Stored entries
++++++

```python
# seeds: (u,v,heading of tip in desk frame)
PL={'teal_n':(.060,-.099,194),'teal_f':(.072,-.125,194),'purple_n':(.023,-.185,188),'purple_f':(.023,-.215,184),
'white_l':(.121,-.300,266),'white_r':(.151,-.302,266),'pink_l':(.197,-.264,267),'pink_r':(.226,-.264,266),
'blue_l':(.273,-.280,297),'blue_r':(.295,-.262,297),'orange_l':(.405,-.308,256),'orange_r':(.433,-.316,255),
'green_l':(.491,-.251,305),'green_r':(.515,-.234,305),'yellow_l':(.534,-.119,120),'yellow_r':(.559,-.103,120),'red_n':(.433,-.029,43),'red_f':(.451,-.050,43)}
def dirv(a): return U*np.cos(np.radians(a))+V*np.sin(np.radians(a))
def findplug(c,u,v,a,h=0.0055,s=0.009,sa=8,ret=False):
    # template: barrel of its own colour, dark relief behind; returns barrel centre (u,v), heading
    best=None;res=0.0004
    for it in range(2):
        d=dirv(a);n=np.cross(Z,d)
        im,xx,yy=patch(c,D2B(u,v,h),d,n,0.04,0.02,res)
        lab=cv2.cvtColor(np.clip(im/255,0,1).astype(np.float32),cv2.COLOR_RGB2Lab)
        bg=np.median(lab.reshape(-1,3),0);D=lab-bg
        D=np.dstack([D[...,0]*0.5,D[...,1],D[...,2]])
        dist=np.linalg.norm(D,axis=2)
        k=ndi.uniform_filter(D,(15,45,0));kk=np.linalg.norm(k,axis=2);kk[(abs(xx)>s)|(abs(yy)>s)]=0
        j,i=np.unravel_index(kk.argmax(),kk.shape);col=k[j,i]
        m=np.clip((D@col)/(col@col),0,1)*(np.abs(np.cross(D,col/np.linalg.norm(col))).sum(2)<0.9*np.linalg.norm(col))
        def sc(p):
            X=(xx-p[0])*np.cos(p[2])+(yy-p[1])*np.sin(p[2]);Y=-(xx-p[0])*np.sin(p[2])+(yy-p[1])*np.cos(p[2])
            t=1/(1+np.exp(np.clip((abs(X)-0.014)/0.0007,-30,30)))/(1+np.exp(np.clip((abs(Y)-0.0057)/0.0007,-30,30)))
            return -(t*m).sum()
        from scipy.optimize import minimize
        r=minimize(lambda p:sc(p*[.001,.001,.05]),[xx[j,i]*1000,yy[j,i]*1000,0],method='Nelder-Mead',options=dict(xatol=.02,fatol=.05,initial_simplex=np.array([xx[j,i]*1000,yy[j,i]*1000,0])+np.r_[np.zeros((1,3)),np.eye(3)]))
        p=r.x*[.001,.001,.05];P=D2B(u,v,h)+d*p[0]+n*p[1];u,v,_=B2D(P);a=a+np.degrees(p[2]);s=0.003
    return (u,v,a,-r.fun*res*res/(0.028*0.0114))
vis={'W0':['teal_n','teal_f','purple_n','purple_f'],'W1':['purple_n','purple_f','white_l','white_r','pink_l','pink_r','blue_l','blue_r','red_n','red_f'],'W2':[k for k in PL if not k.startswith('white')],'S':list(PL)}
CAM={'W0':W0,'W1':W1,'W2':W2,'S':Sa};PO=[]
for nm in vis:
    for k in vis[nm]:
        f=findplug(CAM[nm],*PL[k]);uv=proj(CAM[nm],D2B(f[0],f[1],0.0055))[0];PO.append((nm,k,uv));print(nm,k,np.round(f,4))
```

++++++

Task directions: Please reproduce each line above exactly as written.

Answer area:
```python
# seeds: (u,v,heading of tip in desk frame)
PL={'teal_n':(.060,-.099,194),'teal_f':(.072,-.125,194),'purple_n':(.023,-.185,188),'purple_f':(.023,-.215,184),
'white_l':(.121,-.300,266),'white_r':(.151,-.302,266),'pink_l':(.197,-.264,267),'pink_r':(.226,-.264,266),
'blue_l':(.273,-.280,297),'blue_r':(.295,-.262,297),'orange_l':(.405,-.308,256),'orange_r':(.433,-.316,255),
'green_l':(.491,-.251,305),'green_r':(.515,-.234,305),'yellow_l':(.534,-.119,120),'yellow_r':(.559,-.103,120),'red_n':(.433,-.029,43),'red_f':(.451,-.050,43)}
def dirv(a): return U*np.cos(np.radians(a))+V*np.sin(np.radians(a))
def findplug(c,u,v,a,h=0.0055,s=0.009,sa=8,ret=False):
    # template: barrel of its own colour, dark relief behind; returns barrel centre (u,v), heading
    best=None;res=0.0004
    for it in range(2):
        d=dirv(a);n=np.cross(Z,d)
        im,xx,yy=patch(c,D2B(u,v,h),d,n,0.04,0.02,res)
        lab=cv2.cvtColor(np.clip(im/255,0,1).astype(np.float32),cv2.COLOR_RGB2Lab)
        bg=np.median(lab.reshape(-1,3),0);D=lab-bg
        D=np.dstack([D[...,0]*0.5,D[...,1],D[...,2]])
        dist=np.linalg.norm(D,axis=2)
        k=ndi.uniform_filter(D,(15,45,0));kk=np.linalg.norm(k,axis=2);kk[(abs(xx)>s)|(abs(yy)>s)]=0
        j,i=np.unravel_index(kk.argmax(),kk.shape);col=k[j,i]
        m=np.clip((D@col)/(col@col),0,1)*(np.abs(np.cross(D,col/np.linalg.norm(col))).sum(2)<0.9*np.linalg.norm(col))
        def sc(p):
            X=(xx-p[0])*np.cos(p[2])+(yy-p[1])*np.sin(p[2]);Y=-(xx-p[0])*np.sin(p[2])+(yy-p[1])*np.cos(p[2])
            t=1/(1+np.exp(np.clip((abs(X)-0.014)/0.0007,-30,30)))/(1+np.exp(np.clip((abs(Y)-0.0057)/0.0007,-30,30)))
            return -(t*m).sum()
        from scipy.optimize import minimize
        r=minimize(lambda p:sc(p*[.001,.001,.05]),[xx[j,i]*1000,yy[j,i]*1000,0],method='Nelder-Mead',options=dict(xatol=.02,fatol=.05,initial_simplex=np.array([xx[j,i]*1000,yy[j,i]*1000,0])+np.r_[np.zeros((1,3)),np.eye(3)]))
        p=r.x*[.001,.001,.05];P=D2B(u,v,h)+d*p[0]+n*p[1];u,v,_=B2D(P);a=a+np.degrees(p[2]);s=0.003
    return (u,v,a,-r.fun*res*res/(0.028*0.0114))
vis={'W0':['teal_n','teal_f','purple_n','purple_f'],'W1':['purple_n','purple_f','white_l','white_r','pink_l','pink_r','blue_l','blue_r','red_n','red_f'],'W2':[k for k in PL if not k.startswith('white')],'S':list(PL)}
CAM={'W0':W0,'W1':W1,'W2':W2,'S':Sa};PO=[]
for nm in vis:
    for k in vis[nm]:
        f=findplug(CAM[nm],*PL[k]);uv=proj(CAM[nm],D2B(f[0],f[1],0.0055))[0];PO.append((nm,k,uv));print(nm,k,np.round(f,4))
```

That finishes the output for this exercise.